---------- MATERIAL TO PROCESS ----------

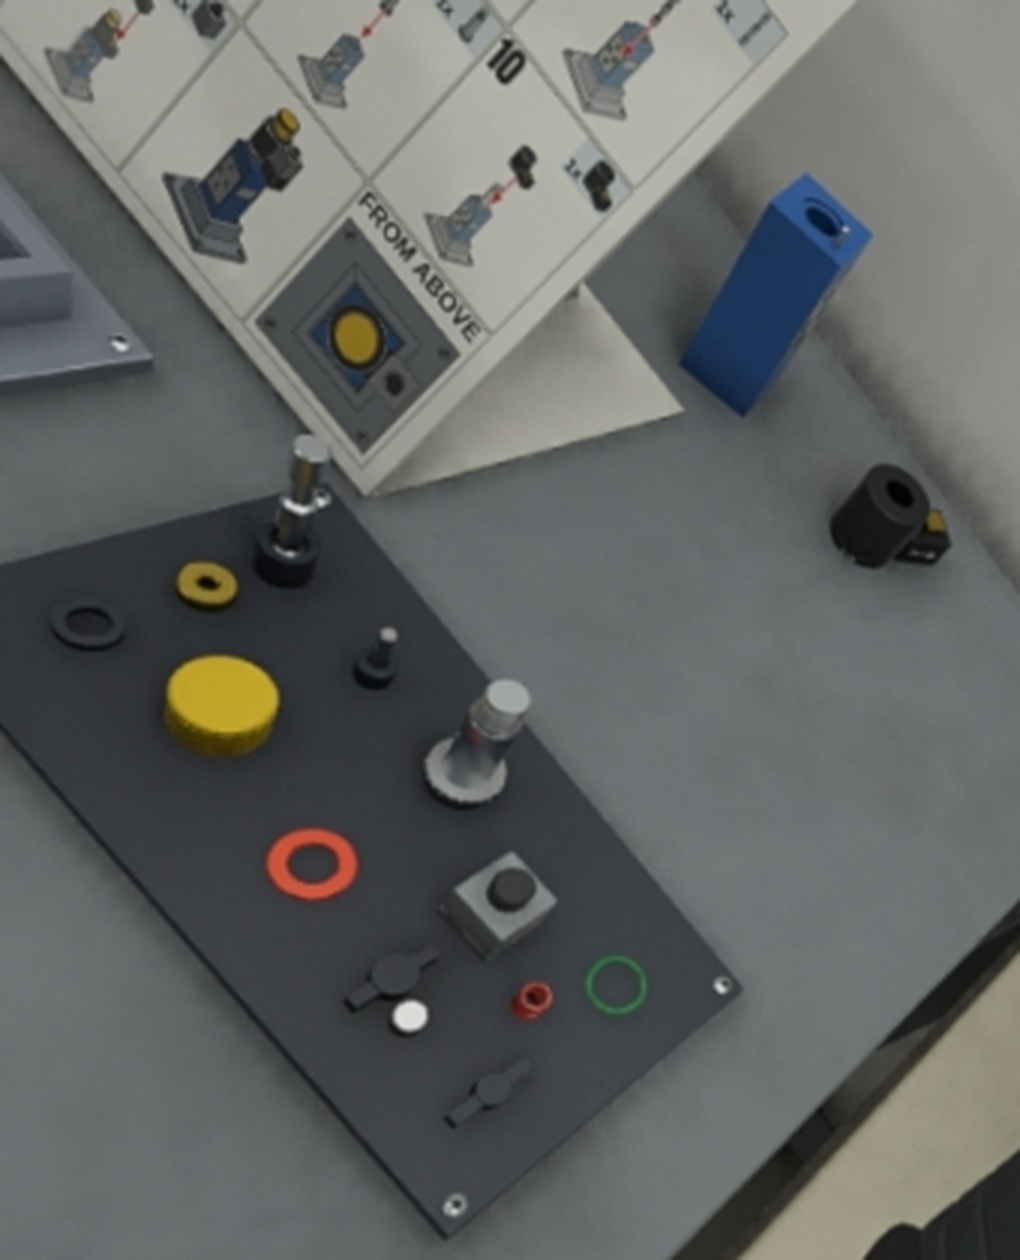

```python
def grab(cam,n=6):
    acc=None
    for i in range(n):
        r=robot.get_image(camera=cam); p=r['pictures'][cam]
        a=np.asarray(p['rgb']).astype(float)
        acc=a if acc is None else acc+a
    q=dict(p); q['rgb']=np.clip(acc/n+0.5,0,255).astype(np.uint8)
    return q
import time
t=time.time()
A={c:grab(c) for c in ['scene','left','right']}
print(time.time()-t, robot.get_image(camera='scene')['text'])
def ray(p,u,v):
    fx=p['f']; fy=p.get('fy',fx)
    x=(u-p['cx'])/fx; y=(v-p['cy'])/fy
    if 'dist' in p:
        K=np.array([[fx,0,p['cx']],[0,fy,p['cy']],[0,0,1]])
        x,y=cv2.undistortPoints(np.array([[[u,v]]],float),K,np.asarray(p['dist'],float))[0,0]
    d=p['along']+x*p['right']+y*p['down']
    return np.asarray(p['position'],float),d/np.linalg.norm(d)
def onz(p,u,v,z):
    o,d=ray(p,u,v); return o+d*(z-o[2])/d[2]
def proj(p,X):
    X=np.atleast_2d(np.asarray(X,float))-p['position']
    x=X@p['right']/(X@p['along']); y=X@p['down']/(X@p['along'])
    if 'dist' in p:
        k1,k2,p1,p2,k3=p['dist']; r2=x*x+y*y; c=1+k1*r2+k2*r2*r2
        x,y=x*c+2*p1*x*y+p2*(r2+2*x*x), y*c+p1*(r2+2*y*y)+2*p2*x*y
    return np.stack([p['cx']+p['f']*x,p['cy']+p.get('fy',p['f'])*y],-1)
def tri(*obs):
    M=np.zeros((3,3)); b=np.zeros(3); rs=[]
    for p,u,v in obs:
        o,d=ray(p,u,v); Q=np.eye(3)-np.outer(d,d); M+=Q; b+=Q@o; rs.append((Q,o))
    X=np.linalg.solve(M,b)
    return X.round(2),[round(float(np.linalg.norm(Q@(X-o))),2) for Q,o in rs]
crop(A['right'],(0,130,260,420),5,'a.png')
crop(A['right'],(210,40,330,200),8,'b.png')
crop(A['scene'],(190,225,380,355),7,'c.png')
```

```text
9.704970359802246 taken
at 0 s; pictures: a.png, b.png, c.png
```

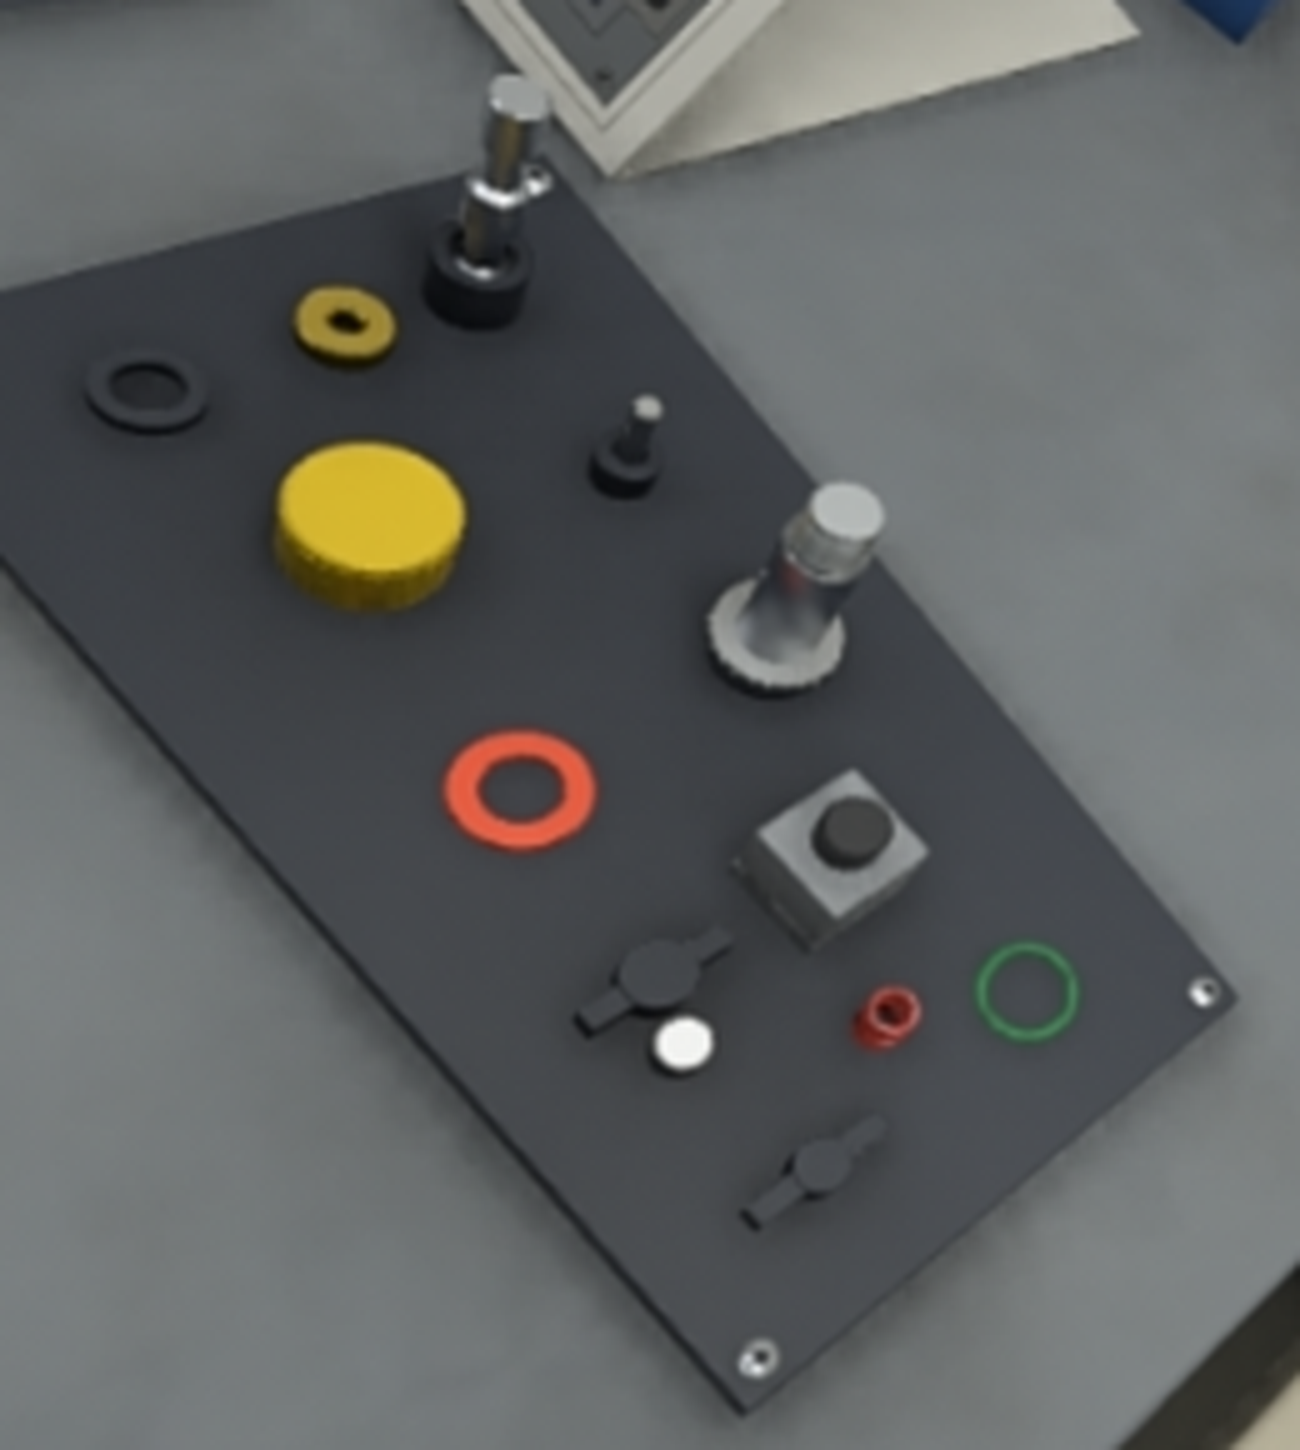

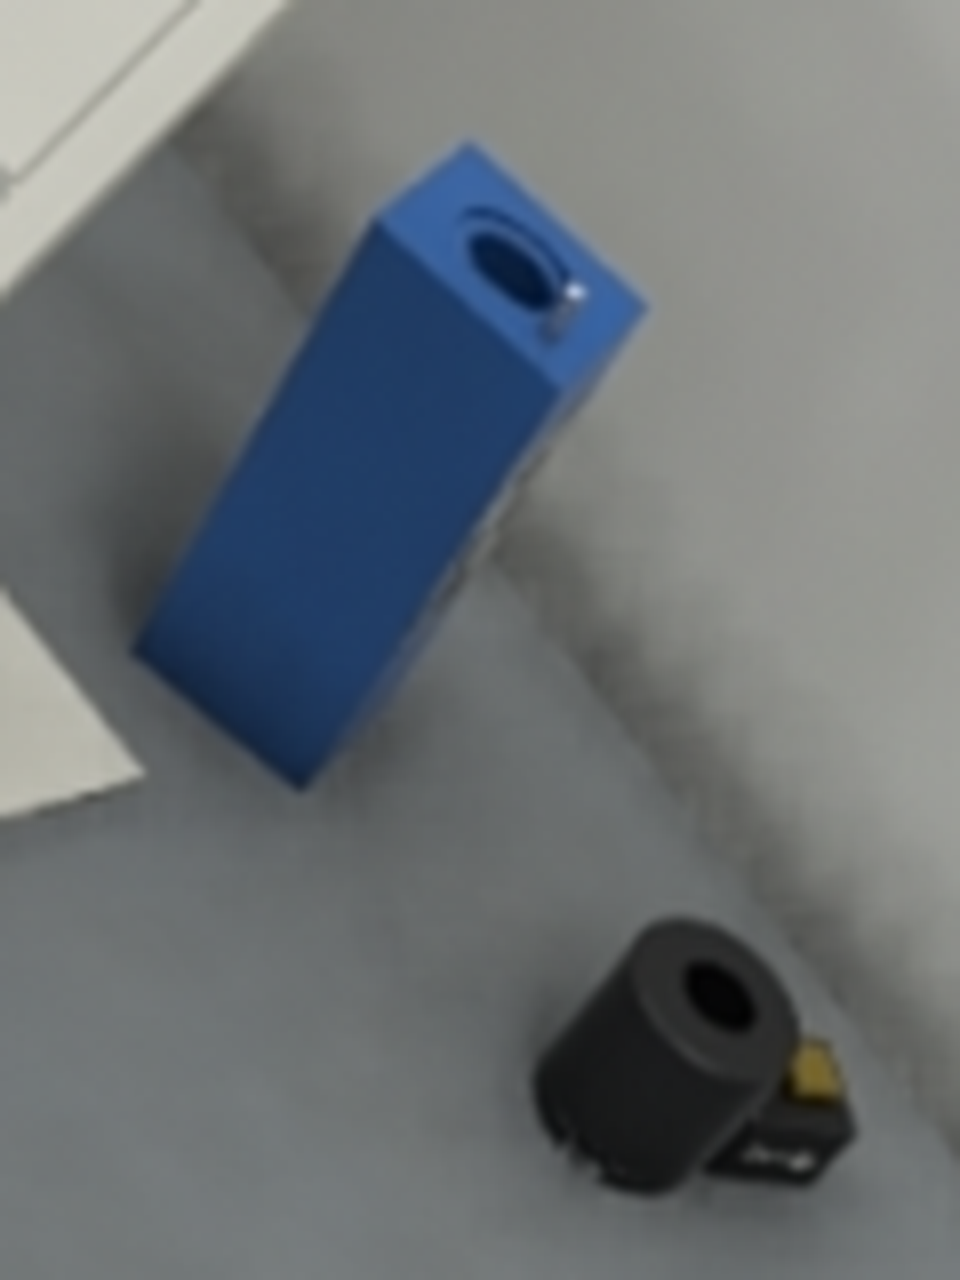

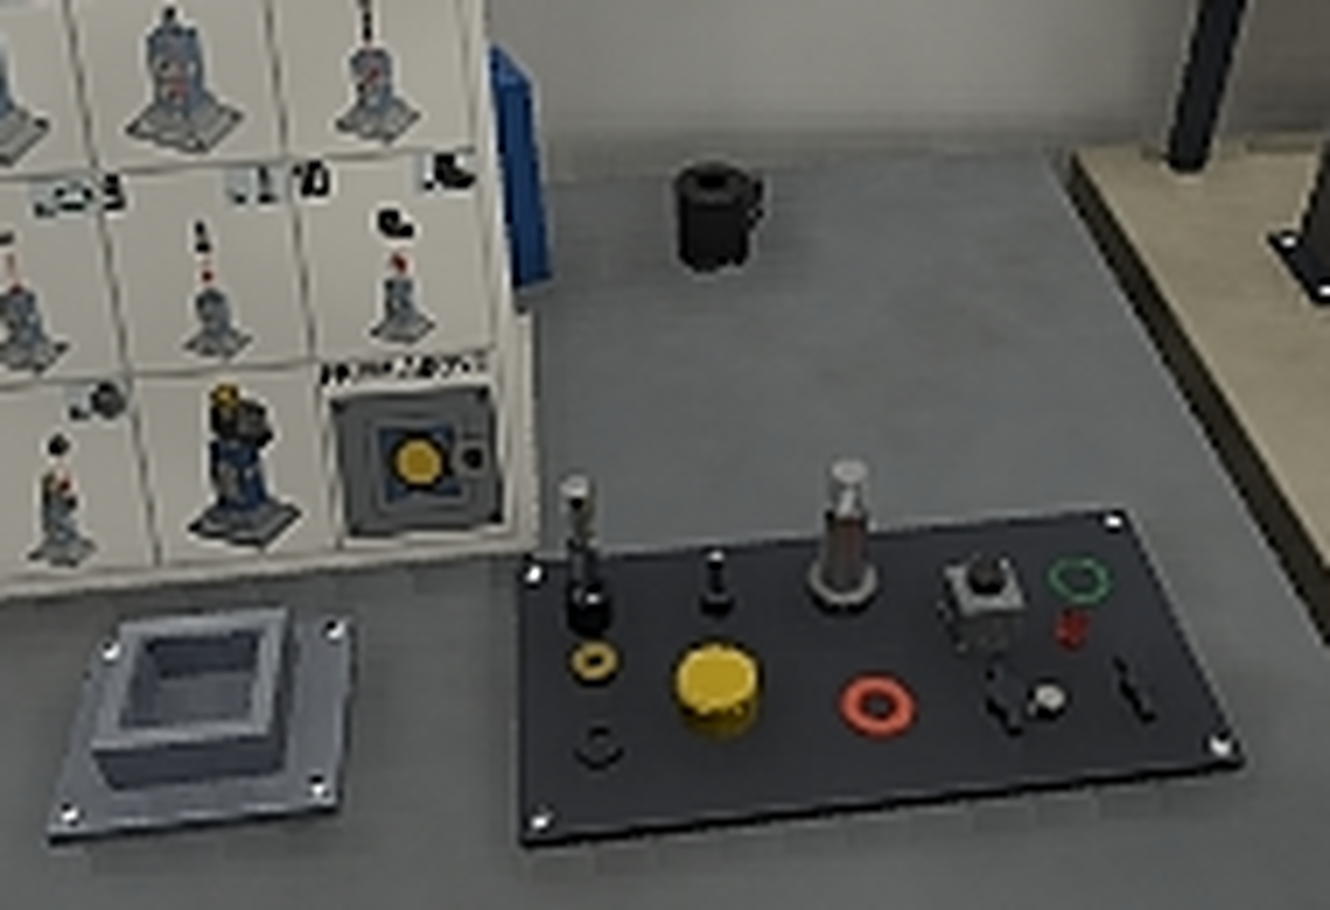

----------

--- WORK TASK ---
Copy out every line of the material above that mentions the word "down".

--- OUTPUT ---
    d=p['along']+x*p['right']+y*p['down']
    x=X@p['right']/(X@p['along']); y=X@p['down']/(X@p['along'])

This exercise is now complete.